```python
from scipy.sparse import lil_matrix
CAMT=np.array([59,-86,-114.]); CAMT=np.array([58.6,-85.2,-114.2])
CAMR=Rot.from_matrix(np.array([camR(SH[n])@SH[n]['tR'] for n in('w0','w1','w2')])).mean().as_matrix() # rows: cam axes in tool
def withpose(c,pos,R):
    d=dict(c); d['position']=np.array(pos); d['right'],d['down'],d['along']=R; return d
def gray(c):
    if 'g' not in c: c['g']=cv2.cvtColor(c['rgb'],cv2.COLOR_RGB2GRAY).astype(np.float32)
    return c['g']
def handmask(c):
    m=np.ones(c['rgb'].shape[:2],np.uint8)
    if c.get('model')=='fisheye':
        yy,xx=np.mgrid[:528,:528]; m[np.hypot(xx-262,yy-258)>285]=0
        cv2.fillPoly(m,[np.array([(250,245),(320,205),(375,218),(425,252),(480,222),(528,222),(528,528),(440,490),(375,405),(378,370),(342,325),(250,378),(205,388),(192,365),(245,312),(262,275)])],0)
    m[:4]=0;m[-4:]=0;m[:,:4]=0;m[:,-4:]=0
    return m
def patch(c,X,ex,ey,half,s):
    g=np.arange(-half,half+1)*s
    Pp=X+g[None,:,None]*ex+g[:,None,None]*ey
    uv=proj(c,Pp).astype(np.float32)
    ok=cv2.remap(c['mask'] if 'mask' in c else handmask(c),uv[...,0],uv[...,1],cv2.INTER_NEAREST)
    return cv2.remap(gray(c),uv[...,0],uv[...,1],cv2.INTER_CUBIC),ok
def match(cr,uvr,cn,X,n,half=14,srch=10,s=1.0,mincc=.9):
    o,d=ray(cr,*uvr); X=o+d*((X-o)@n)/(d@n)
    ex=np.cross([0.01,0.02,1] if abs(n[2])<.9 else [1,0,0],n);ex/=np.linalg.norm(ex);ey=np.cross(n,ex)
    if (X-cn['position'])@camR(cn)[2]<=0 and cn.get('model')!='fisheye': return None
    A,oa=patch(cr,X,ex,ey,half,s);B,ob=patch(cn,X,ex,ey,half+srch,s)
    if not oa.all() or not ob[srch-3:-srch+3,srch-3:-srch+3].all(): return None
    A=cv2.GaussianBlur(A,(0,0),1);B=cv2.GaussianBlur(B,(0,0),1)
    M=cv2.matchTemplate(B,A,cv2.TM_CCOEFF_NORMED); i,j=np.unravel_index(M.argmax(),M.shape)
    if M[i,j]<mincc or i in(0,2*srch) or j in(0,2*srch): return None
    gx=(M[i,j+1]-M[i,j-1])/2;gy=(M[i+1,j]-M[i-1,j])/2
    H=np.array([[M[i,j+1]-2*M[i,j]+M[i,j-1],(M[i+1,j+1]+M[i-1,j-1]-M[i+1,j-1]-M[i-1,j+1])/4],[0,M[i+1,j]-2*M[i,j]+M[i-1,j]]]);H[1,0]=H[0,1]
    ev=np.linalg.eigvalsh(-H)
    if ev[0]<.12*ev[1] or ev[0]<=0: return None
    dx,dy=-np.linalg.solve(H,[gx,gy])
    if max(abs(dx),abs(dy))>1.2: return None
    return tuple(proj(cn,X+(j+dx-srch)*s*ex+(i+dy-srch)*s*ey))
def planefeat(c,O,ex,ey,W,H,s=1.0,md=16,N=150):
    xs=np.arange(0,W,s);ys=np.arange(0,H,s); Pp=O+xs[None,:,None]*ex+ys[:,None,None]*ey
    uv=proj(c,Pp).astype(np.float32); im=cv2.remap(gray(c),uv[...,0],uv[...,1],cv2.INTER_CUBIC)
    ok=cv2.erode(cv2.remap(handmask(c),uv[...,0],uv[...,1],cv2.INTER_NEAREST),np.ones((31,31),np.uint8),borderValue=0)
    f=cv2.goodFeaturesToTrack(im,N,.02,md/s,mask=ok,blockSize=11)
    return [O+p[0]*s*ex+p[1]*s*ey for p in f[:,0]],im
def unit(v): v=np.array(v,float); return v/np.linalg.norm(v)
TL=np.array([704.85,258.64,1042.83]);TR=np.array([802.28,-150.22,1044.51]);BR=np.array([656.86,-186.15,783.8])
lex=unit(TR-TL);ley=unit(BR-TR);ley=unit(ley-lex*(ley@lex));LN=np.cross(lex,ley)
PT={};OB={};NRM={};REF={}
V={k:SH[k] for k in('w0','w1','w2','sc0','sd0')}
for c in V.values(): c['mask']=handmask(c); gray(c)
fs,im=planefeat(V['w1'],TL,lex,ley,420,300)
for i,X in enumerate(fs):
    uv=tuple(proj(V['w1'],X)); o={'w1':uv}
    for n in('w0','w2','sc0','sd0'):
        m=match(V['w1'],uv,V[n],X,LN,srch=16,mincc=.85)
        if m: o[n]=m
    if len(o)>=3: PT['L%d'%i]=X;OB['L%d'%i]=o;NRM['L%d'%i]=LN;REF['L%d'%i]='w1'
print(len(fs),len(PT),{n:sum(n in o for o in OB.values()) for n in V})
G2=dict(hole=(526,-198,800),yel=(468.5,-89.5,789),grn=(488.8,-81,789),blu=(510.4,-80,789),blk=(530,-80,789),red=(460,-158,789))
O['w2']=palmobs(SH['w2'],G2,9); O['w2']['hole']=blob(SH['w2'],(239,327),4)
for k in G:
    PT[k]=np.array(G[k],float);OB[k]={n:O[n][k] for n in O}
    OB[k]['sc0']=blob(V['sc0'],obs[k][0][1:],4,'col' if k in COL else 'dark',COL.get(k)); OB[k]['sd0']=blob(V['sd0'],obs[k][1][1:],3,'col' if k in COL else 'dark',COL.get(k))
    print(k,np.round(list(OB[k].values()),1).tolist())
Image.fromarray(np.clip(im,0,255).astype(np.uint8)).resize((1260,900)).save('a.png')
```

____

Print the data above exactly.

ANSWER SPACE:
```python
from scipy.sparse import lil_matrix
CAMT=np.array([59,-86,-114.]); CAMT=np.array([58.6,-85.2,-114.2])
CAMR=Rot.from_matrix(np.array([camR(SH[n])@SH[n]['tR'] for n in('w0','w1','w2')])).mean().as_matrix() # rows: cam axes in tool
def withpose(c,pos,R):
    d=dict(c); d['position']=np.array(pos); d['right'],d['down'],d['along']=R; return d
def gray(c):
    if 'g' not in c: c['g']=cv2.cvtColor(c['rgb'],cv2.COLOR_RGB2GRAY).astype(np.float32)
    return c['g']
def handmask(c):
    m=np.ones(c['rgb'].shape[:2],np.uint8)
    if c.get('model')=='fisheye':
        yy,xx=np.mgrid[:528,:528]; m[np.hypot(xx-262,yy-258)>285]=0
        cv2.fillPoly(m,[np.array([(250,245),(320,205),(375,218),(425,252),(480,222),(528,222),(528,528),(440,490),(375,405),(378,370),(342,325),(250,378),(205,388),(192,365),(245,312),(262,275)])],0)
    m[:4]=0;m[-4:]=0;m[:,:4]=0;m[:,-4:]=0
    return m
def patch(c,X,ex,ey,half,s):
    g=np.arange(-half,half+1)*s
    Pp=X+g[None,:,None]*ex+g[:,None,None]*ey
    uv=proj(c,Pp).astype(np.float32)
    ok=cv2.remap(c['mask'] if 'mask' in c else handmask(c),uv[...,0],uv[...,1],cv2.INTER_NEAREST)
    return cv2.remap(gray(c),uv[...,0],uv[...,1],cv2.INTER_CUBIC),ok
def match(cr,uvr,cn,X,n,half=14,srch=10,s=1.0,mincc=.9):
    o,d=ray(cr,*uvr); X=o+d*((X-o)@n)/(d@n)
    ex=np.cross([0.01,0.02,1] if abs(n[2])<.9 else [1,0,0],n);ex/=np.linalg.norm(ex);ey=np.cross(n,ex)
    if (X-cn['position'])@camR(cn)[2]<=0 and cn.get('model')!='fisheye': return None
    A,oa=patch(cr,X,ex,ey,half,s);B,ob=patch(cn,X,ex,ey,half+srch,s)
    if not oa.all() or not ob[srch-3:-srch+3,srch-3:-srch+3].all(): return None
    A=cv2.GaussianBlur(A,(0,0),1);B=cv2.GaussianBlur(B,(0,0),1)
    M=cv2.matchTemplate(B,A,cv2.TM_CCOEFF_NORMED); i,j=np.unravel_index(M.argmax(),M.shape)
    if M[i,j]<mincc or i in(0,2*srch) or j in(0,2*srch): return None
    gx=(M[i,j+1]-M[i,j-1])/2;gy=(M[i+1,j]-M[i-1,j])/2
    H=np.array([[M[i,j+1]-2*M[i,j]+M[i,j-1],(M[i+1,j+1]+M[i-1,j-1]-M[i+1,j-1]-M[i-1,j+1])/4],[0,M[i+1,j]-2*M[i,j]+M[i-1,j]]]);H[1,0]=H[0,1]
    ev=np.linalg.eigvalsh(-H)
    if ev[0]<.12*ev[1] or ev[0]<=0: return None
    dx,dy=-np.linalg.solve(H,[gx,gy])
    if max(abs(dx),abs(dy))>1.2: return None
    return tuple(proj(cn,X+(j+dx-srch)*s*ex+(i+dy-srch)*s*ey))
def planefeat(c,O,ex,ey,W,H,s=1.0,md=16,N=150):
    xs=np.arange(0,W,s);ys=np.arange(0,H,s); Pp=O+xs[None,:,None]*ex+ys[:,None,None]*ey
    uv=proj(c,Pp).astype(np.float32); im=cv2.remap(gray(c),uv[...,0],uv[...,1],cv2.INTER_CUBIC)
    ok=cv2.erode(cv2.remap(handmask(c),uv[...,0],uv[...,1],cv2.INTER_NEAREST),np.ones((31,31),np.uint8),borderValue=0)
    f=cv2.goodFeaturesToTrack(im,N,.02,md/s,mask=ok,blockSize=11)
    return [O+p[0]*s*ex+p[1]*s*ey for p in f[:,0]],im
def unit(v): v=np.array(v,float); return v/np.linalg.norm(v)
TL=np.array([704.85,258.64,1042.83]);TR=np.array([802.28,-150.22,1044.51]);BR=np.array([656.86,-186.15,783.8])
lex=unit(TR-TL);ley=unit(BR-TR);ley=unit(ley-lex*(ley@lex));LN=np.cross(lex,ley)
PT={};OB={};NRM={};REF={}
V={k:SH[k] for k in('w0','w1','w2','sc0','sd0')}
for c in V.values(): c['mask']=handmask(c); gray(c)
fs,im=planefeat(V['w1'],TL,lex,ley,420,300)
for i,X in enumerate(fs):
    uv=tuple(proj(V['w1'],X)); o={'w1':uv}
    for n in('w0','w2','sc0','sd0'):
        m=match(V['w1'],uv,V[n],X,LN,srch=16,mincc=.85)
        if m: o[n]=m
    if len(o)>=3: PT['L%d'%i]=X;OB['L%d'%i]=o;NRM['L%d'%i]=LN;REF['L%d'%i]='w1'
print(len(fs),len(PT),{n:sum(n in o for o in OB.values()) for n in V})
G2=dict(hole=(526,-198,800),yel=(468.5,-89.5,789),grn=(488.8,-81,789),blu=(510.4,-80,789),blk=(530,-80,789),red=(460,-158,789))
O['w2']=palmobs(SH['w2'],G2,9); O['w2']['hole']=blob(SH['w2'],(239,327),4)
for k in G:
    PT[k]=np.array(G[k],float);OB[k]={n:O[n][k] for n in O}
    OB[k]['sc0']=blob(V['sc0'],obs[k][0][1:],4,'col' if k in COL else 'dark',COL.get(k)); OB[k]['sd0']=blob(V['sd0'],obs[k][1][1:],3,'col' if k in COL else 'dark',COL.get(k))
    print(k,np.round(list(OB[k].values()),1).tolist())
Image.fromarray(np.clip(im,0,255).astype(np.uint8)).resize((1260,900)).save('a.png')
```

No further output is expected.